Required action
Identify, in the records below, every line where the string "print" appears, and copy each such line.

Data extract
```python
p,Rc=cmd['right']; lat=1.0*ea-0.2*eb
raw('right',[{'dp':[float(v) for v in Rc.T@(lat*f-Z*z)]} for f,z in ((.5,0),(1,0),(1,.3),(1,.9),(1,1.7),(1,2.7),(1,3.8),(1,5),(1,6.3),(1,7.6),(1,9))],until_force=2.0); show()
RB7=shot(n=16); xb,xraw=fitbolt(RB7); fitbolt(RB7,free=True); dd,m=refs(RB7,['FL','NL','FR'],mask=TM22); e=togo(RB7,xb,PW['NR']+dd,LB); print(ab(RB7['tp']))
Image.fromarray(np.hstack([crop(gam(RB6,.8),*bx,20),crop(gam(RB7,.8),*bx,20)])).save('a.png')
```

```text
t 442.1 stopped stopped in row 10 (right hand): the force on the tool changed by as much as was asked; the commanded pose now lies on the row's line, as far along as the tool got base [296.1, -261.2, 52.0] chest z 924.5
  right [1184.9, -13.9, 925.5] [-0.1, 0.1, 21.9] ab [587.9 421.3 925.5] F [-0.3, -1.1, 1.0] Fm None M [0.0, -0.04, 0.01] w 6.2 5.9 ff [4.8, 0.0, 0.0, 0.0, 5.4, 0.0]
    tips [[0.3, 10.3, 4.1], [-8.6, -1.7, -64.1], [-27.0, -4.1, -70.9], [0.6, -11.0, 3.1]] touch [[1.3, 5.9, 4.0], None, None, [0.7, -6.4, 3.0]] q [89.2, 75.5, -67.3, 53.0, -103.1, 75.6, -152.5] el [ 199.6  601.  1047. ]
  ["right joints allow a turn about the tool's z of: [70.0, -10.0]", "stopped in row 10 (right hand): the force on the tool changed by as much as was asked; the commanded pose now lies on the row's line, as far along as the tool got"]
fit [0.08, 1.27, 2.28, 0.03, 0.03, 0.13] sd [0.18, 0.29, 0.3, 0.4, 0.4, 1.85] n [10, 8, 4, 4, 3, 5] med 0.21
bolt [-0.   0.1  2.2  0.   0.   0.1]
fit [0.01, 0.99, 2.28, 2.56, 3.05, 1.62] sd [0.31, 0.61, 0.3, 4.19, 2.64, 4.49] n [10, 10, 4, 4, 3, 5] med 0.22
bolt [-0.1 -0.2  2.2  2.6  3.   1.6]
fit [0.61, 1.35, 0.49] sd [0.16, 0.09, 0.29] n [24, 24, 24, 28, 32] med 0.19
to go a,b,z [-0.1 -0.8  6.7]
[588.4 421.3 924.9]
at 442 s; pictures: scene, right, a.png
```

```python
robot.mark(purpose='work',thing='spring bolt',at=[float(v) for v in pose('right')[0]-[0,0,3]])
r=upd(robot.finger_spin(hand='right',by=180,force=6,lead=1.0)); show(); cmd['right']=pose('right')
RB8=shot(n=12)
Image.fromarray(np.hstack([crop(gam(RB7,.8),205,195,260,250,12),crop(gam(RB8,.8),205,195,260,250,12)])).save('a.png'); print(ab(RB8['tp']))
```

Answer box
RB7=shot(n=16); xb,xraw=fitbolt(RB7); fitbolt(RB7,free=True); dd,m=refs(RB7,['FL','NL','FR'],mask=TM22); e=togo(RB7,xb,PW['NR']+dd,LB); print(ab(RB7['tp']))
Image.fromarray(np.hstack([crop(gam(RB7,.8),205,195,260,250,12),crop(gam(RB8,.8),205,195,260,250,12)])).save('a.png'); print(ab(RB8['tp']))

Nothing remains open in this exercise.